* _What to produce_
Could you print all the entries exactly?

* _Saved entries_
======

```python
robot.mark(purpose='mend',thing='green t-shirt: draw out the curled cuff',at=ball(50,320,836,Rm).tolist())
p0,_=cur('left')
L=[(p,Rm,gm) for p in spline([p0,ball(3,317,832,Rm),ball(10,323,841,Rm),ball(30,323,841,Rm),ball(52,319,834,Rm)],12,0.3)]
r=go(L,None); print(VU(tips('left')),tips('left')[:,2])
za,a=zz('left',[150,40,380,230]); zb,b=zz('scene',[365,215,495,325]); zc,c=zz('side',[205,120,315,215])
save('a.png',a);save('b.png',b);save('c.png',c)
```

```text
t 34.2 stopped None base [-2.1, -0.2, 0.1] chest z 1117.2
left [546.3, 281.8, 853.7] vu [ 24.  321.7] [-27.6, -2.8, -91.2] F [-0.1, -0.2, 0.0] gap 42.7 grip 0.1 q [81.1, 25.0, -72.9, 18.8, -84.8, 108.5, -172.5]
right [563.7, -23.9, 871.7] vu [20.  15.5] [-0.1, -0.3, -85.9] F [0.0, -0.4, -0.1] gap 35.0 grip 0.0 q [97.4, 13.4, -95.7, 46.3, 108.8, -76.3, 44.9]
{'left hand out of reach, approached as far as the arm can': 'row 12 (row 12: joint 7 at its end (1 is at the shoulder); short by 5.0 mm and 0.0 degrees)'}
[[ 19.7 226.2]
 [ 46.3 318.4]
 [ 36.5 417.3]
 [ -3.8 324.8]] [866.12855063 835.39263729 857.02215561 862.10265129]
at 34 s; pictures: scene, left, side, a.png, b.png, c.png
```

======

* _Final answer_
```python
robot.mark(purpose='mend',thing='green t-shirt: draw out the curled cuff',at=ball(50,320,836,Rm).tolist())
p0,_=cur('left')
L=[(p,Rm,gm) for p in spline([p0,ball(3,317,832,Rm),ball(10,323,841,Rm),ball(30,323,841,Rm),ball(52,319,834,Rm)],12,0.3)]
r=go(L,None); print(VU(tips('left')),tips('left')[:,2])
za,a=zz('left',[150,40,380,230]); zb,b=zz('scene',[365,215,495,325]); zc,c=zz('side',[205,120,315,215])
save('a.png',a);save('b.png',b);save('c.png',c)
```

```text
t 34.2 stopped None base [-2.1, -0.2, 0.1] chest z 1117.2
left [546.3, 281.8, 853.7] vu [ 24.  321.7] [-27.6, -2.8, -91.2] F [-0.1, -0.2, 0.0] gap 42.7 grip 0.1 q [81.1, 25.0, -72.9, 18.8, -84.8, 108.5, -172.5]
right [563.7, -23.9, 871.7] vu [20.  15.5] [-0.1, -0.3, -85.9] F [0.0, -0.4, -0.1] gap 35.0 grip 0.0 q [97.4, 13.4, -95.7, 46.3, 108.8, -76.3, 44.9]
{'left hand out of reach, approached as far as the arm can': 'row 12 (row 12: joint 7 at its end (1 is at the shoulder); short by 5.0 mm and 0.0 degrees)'}
[[ 19.7 226.2]
 [ 46.3 318.4]
 [ 36.5 417.3]
 [ -3.8 324.8]] [866.12855063 835.39263729 857.02215561 862.10265129]
at 34 s; pictures: scene, left, side, a.png, b.png, c.png
```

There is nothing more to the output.